映画『スパイの妻』パンフレットに感じる言論の不自由
- 2020年 10月 27日
- 評論・紹介・意見
- 岩田昌征
ヴェネチア銀獅子賞映画『スパイの妻』を観た。
対米英戦突入の1年前、昭和15年・1940年の神戸が舞台だ。裕福な貿易商が満州を自家用映画カメラを持って観光旅行していて、全く偶然に日本帝国関東軍の細菌戦とそこにおける没人道的行為の一端を知ってしまう。当事者軍医による詳細な内部告発資料と現場目撃証人の女性を神戸へ連れて帰る。
明らかに、731細菌部隊のことだ。

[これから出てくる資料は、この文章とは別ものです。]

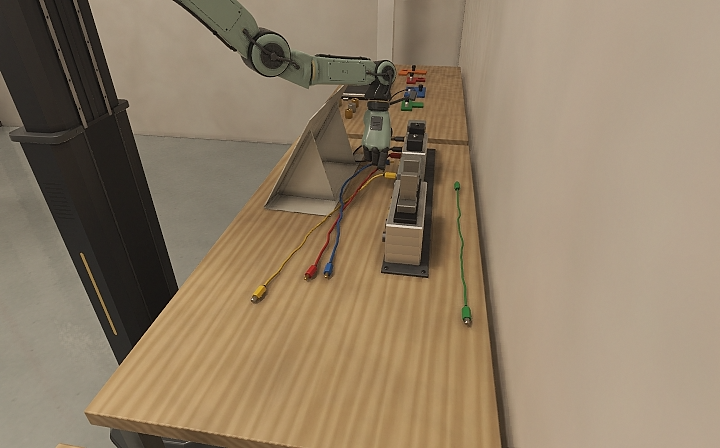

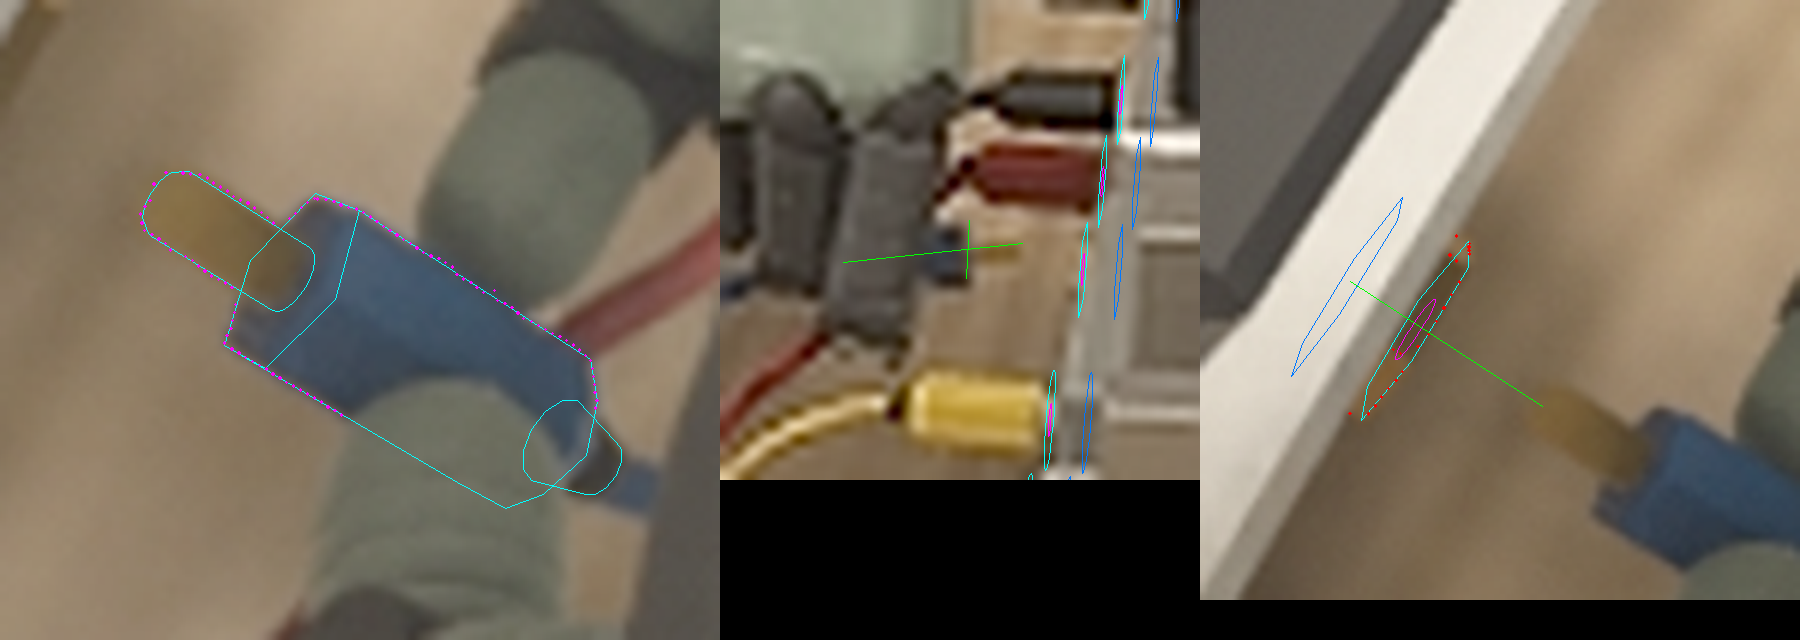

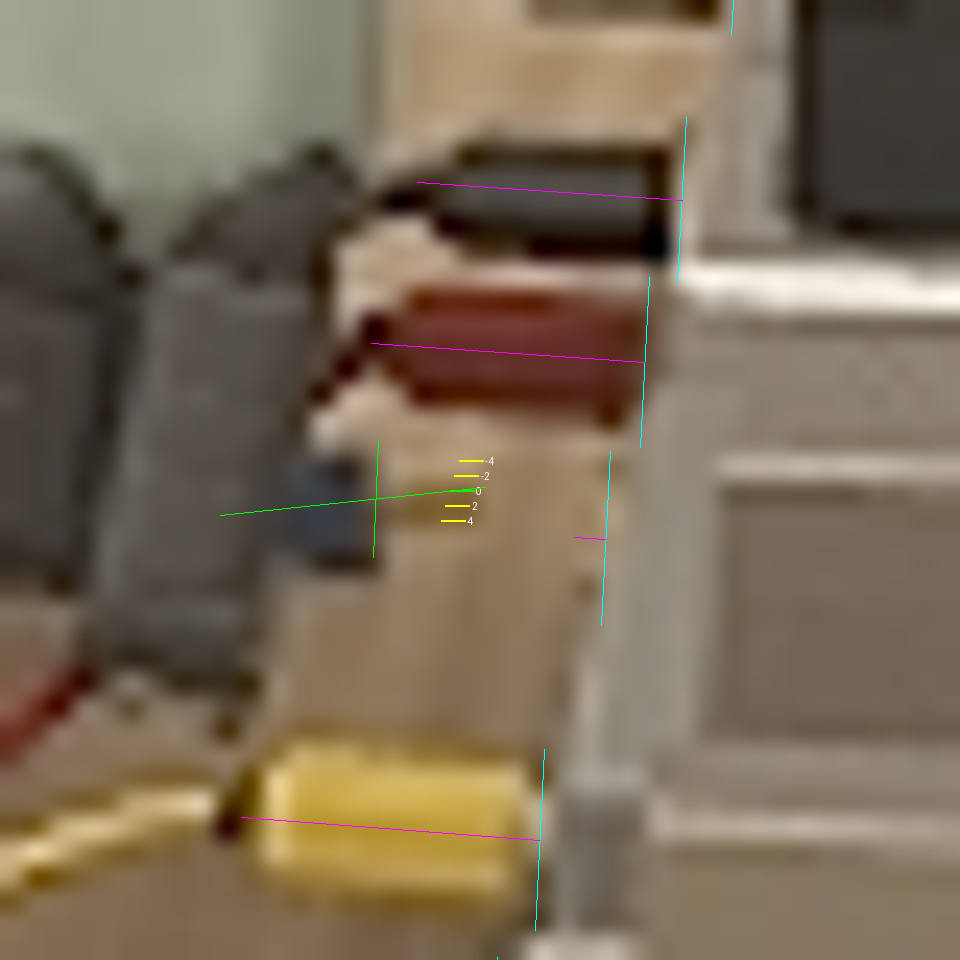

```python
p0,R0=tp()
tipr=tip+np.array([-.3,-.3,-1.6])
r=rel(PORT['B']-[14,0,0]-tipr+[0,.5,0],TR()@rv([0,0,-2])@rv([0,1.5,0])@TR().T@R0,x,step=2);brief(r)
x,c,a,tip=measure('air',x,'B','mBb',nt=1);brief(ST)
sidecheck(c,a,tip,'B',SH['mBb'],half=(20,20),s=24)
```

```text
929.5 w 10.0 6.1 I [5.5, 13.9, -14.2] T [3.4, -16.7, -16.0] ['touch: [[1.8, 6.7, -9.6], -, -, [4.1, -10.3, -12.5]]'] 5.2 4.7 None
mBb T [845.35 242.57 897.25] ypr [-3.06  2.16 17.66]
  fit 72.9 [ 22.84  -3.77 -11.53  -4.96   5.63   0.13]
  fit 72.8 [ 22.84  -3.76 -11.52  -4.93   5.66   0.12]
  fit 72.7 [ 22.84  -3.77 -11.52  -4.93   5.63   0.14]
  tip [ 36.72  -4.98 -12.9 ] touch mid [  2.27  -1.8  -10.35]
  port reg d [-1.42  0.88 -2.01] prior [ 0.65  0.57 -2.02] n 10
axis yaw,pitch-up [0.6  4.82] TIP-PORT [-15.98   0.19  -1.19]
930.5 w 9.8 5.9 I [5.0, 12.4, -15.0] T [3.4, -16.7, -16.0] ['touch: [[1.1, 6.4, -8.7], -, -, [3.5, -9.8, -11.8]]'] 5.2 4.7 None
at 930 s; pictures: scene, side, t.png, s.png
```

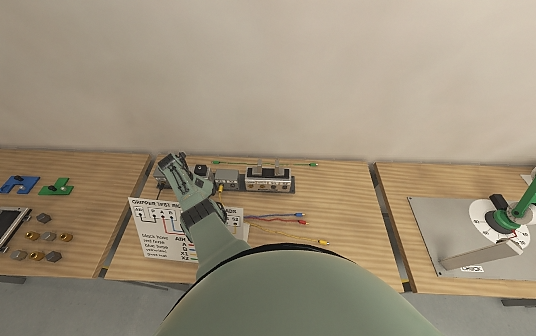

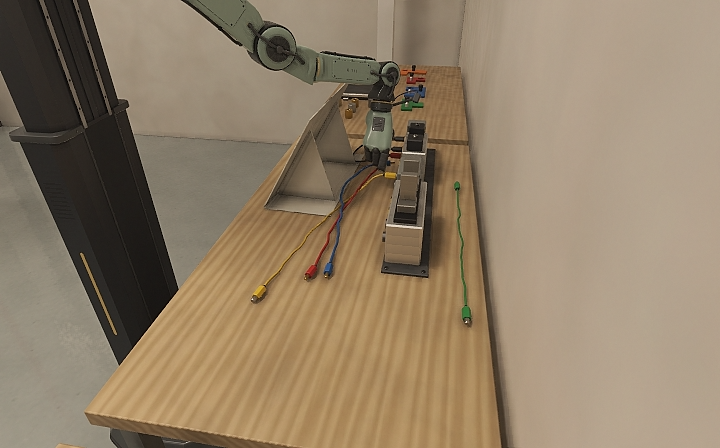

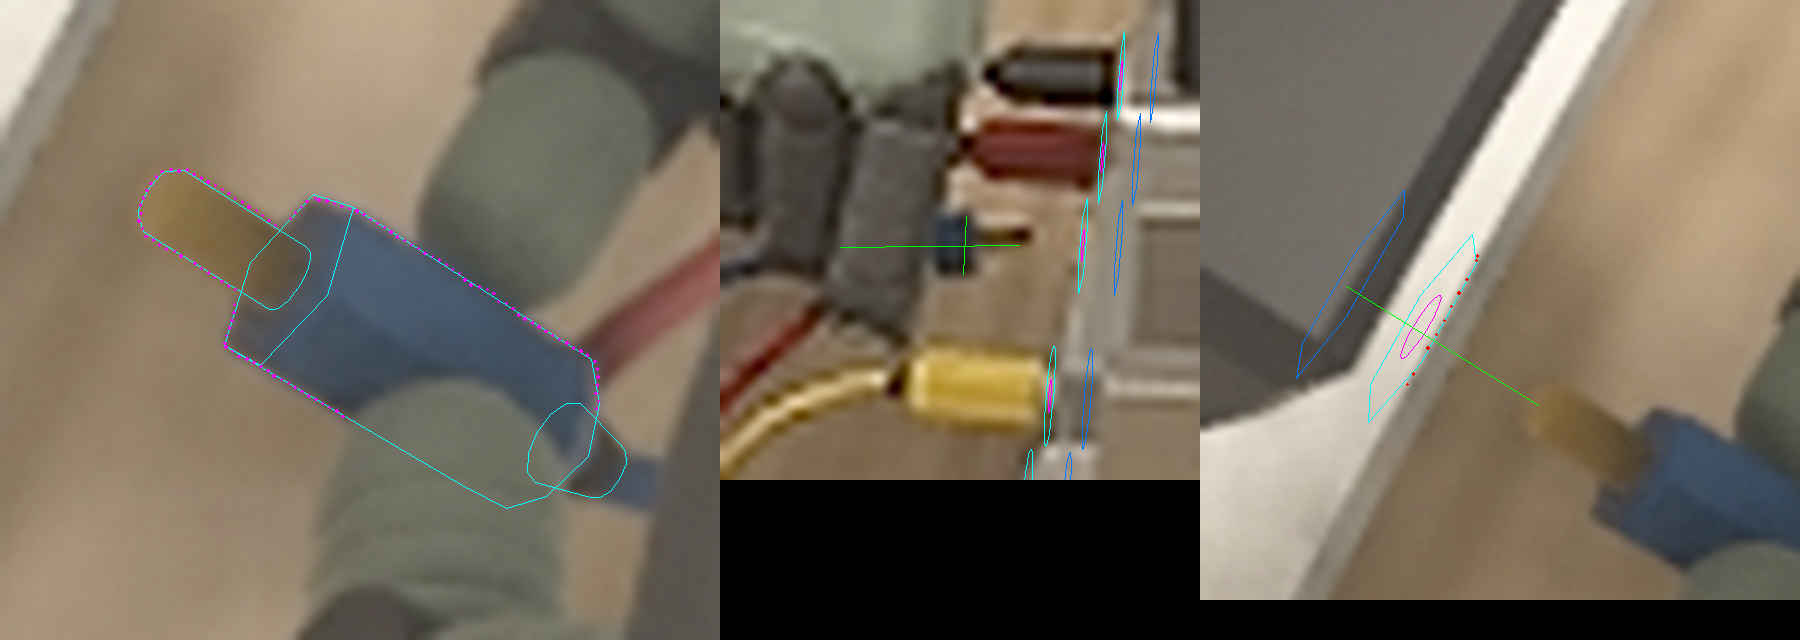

ブルジョア貿易商は、日本帝国のかくされた戦争犯罪を国際社会に暴露すべく、悩みつつも協力する妻と共にアメリカへの亡命を企図する。
ここで私=岩田が論じたいのは、映画それ自体ではない。『スパイの妻』のパンフレットの内容のことだ。パンフレットを開いてみて、一驚した。主人公が死体の山を目撃した関東軍の細菌兵器研究施設に関する解説が1ページもない。金原由佳(映画ジャーナリスト)の文章「神戸と、映画と、コスモポリタン」に「関東軍の蛮行」や「許しがたい人権侵害」と言った具体性を欠いた抽象名辞によってしか触れられていない。欧米風の邸宅に住み、欧米流の文明生活を楽しんでいた夫妻にその生活と祖国日本を捨てる決意をさせるほどにショッキングな事実、731細菌部隊の人体実験に関する知識なしに、観客は映画のストーリーの要、夫婦の亡命の決意について行けるであろうか。「僕はコスモポリタンだ。」と言う主人公の宣言だけで納得出来るであろうか。私=岩田は、昭和15年の神戸でコスモポリタン的、コスモポリタン的的生活を謳歌していた主人公をして「的」を捨てて「僕はコスモポリタンだ。」と叫ばしめる731部隊の実相に全く触れないこのパンフレットを現代日本市民社会の忖度事例であると見る。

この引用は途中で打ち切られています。